Molecular Cardiology Research Institute (MCRI)

Cardiac Biology Research Center

The central core mission of the Cardiac Biology Research Center (CBRC) investigators is to advance our understanding of fundamental mechanisms that regulate cardiac structure and function across multiple disease conditions including heart failure, acute myocardial infarction, pulmonary and systemic hypertension, hypertrophic cardiomyopathy, autonomic dysfunction, and arrhythmias. With advanced expertise in molecular cardiology, integrative physiology, molecular imaging, nanotechnology, biomedical engineering, and translational research, the CBRC studies novel signaling mechanisms that govern cardiomyocyte and non-myocyte cell populations. 

Labs

The Blanton Laboratory studies the signaling molecule PKGI-alpha and it’s role in cardiac remolding. The Chen Laboratory utilizes molecular imaging of cell death and survival processes, to elucidate novel cardiovascular pathophysiology, and to leverage the knowledge with nanotechnology to develop therapeutics. The Chin Laboratory focuses on the pathogenesis and treatment of inherited and acquired cardiomyopathies, with particular emphasis on Hypertrophic Cardiomyopathy and Barth Syndrome.  The Galper Laboratory studies the interaction between lipid metabolism and autonomic regulation. The Kapur Laboratory studies the role transforming growth factor beta family signaling in cardiac and renal remodeling.

Mission

In addition to fundamental discovery, a major objective of the CBRC is to translate these discoveries into novel therapeutic targets to limit the onset and progression of cardiovascular disease. The CBRC maintains a highly collaborative environment with rich areas of cross-pollination with the vascular biology research center and center for translational pharmacology and genomics. Strong relationships between the CBRC, the Surgical and Interventional Research Laboratories (SIRL), the Cardiovascular Biobank and the CardioVascular Center have accelerated translational of several fundamental discoveries into large animal models and subsequently into early phase clinical trials.

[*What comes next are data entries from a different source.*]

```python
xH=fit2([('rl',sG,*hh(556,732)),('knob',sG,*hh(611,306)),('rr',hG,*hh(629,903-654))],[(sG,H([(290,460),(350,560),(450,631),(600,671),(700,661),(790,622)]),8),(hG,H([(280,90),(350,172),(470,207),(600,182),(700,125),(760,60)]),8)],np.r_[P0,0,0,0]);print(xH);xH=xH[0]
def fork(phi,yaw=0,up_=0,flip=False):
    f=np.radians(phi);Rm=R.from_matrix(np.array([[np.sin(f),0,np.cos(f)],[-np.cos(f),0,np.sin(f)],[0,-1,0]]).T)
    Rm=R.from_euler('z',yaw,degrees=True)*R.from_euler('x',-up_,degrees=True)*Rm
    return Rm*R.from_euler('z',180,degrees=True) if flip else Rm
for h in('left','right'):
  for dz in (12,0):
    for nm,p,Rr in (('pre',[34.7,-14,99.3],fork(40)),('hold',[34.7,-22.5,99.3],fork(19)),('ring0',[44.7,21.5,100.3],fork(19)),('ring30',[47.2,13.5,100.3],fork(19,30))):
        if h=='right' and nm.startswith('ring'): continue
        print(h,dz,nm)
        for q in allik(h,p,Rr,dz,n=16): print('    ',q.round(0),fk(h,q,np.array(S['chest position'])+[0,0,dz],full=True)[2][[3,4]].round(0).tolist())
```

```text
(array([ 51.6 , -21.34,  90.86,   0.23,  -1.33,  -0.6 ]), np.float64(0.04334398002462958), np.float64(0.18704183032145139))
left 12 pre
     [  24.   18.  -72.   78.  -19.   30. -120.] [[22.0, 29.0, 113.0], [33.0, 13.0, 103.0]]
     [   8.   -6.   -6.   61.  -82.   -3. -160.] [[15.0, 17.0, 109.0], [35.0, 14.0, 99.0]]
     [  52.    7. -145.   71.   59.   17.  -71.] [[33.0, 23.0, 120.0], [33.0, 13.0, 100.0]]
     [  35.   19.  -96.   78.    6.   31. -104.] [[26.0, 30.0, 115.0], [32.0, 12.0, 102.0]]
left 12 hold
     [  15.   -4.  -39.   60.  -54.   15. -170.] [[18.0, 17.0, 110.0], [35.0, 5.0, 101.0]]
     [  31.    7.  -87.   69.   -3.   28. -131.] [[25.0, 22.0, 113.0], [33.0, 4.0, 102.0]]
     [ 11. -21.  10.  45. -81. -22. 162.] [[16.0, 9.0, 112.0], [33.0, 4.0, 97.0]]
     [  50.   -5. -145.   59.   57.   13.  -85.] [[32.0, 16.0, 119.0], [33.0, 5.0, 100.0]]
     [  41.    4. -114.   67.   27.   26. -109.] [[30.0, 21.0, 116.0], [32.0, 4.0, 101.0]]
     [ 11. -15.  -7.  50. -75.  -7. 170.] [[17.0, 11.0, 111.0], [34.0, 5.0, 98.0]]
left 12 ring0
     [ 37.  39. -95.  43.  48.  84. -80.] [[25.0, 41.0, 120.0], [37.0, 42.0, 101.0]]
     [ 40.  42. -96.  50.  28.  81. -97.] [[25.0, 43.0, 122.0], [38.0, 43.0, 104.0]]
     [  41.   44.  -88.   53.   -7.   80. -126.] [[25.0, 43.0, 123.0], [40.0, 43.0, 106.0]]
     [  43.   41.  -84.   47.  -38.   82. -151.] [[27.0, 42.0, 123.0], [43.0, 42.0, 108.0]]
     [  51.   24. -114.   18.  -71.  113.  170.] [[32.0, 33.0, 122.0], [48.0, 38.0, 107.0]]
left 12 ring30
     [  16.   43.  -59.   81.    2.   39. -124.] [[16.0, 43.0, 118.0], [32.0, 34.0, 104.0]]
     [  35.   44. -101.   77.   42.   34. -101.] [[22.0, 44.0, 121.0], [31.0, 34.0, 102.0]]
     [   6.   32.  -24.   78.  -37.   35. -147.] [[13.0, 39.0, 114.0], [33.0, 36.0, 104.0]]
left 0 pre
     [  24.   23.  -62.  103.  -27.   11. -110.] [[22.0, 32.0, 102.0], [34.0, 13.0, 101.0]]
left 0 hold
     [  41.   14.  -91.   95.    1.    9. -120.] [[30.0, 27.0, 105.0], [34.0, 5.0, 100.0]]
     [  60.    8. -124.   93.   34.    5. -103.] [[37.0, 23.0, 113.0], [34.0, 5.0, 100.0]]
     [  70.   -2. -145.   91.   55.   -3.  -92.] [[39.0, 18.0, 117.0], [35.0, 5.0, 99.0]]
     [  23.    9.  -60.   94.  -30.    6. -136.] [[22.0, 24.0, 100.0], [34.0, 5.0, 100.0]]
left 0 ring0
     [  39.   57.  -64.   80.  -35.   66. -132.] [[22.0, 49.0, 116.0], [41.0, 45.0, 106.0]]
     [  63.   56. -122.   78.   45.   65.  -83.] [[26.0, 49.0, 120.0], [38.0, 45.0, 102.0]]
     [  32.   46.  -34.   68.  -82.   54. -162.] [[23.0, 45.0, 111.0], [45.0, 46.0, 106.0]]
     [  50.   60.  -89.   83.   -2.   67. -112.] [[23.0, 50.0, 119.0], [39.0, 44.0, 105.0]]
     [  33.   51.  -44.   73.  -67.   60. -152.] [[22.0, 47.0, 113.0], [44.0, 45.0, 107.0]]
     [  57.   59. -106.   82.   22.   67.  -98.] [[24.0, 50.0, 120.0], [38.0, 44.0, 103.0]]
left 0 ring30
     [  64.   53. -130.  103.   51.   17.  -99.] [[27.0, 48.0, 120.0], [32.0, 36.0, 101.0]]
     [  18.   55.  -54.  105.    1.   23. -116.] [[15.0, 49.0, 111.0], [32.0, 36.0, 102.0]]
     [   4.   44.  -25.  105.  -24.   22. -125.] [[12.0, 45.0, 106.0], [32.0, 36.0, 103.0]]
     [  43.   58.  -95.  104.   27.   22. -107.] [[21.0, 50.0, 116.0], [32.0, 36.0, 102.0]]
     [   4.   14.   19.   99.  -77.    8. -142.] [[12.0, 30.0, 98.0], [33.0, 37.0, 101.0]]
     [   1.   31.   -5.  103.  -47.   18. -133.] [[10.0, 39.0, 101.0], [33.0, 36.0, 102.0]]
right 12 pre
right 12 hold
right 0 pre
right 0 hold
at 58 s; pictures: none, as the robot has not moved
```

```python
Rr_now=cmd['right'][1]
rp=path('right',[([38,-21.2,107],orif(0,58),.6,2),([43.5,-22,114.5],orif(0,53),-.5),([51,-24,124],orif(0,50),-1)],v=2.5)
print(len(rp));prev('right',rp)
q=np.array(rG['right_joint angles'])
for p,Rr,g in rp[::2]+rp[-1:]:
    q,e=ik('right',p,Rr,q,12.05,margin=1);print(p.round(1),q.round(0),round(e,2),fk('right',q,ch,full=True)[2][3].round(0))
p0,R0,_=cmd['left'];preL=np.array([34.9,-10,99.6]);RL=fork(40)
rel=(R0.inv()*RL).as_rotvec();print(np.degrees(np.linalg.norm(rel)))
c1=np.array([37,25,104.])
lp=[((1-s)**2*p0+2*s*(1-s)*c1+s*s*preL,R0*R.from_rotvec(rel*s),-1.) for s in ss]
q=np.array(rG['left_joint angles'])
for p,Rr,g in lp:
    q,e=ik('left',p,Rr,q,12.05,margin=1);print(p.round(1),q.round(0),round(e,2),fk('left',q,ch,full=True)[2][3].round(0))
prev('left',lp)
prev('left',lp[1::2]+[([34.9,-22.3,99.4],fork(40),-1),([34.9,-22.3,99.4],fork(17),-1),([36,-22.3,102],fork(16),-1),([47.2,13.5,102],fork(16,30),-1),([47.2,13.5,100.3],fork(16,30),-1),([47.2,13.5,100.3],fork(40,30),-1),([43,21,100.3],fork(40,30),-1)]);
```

Use of technology for advancement

The CBRC employs a wide variety of cutting-edge technology and pioneering techniques to achieve its core mission of fundamental discovery. A central CBRC resource is the Mouse Physiology Core, which conducts advanced hemodynamic studies involving non-surgical univentricular and biventricular pressure-volume loop analysis, electrophysiologic mapping, univentricular and biventricular pacing, 3D and strain imaging echocardiography, murine cardiac magnetic resonance imaging, and isolated Langendorf cardiac preparations. The mouse core also performs multiple models of cardiac injury in mice including: thoracic and pulmonary artery banding, pharmacologically induced pulmonary and systemic hypertension, acute myocardial infarction, coronary ischemia-reperfusion injury, renal ischemia-reperfusion injury, unilateral ureteral obstruction, and arterio-vascular shunts.

The CBRC also maintains a rich library of transgenic mouse models for constitutive and inducible manipulation of genetic targets. In collaboration with the SIRL, the CBRC also studies large animal models of coronary ischemia-reperfusion injury and rapid unipolar or bipolar pacing. This unique resource provides investigators with full interventional or cardiac surgical capabilities to study the biologic impact of device-based approaches for heart failure including mechanical circulatory support devices. CBRC investigators have also developed techniques for isolation of atrial and ventricular myocytes, fibroblasts, and Purkinje cells and have expertise in in vitro ischemia-reperfusion injury, cyclic mechanical stretch and strain studies, and single-cell RNA-seq analysis. In summary, the fertile and nurturing environment of the CBRC enables investigators to focus on translating fundamental discoveries into novel therapeutic and diagnostic approaches for millions of individuals suffering from cardiovascular disease worldwide.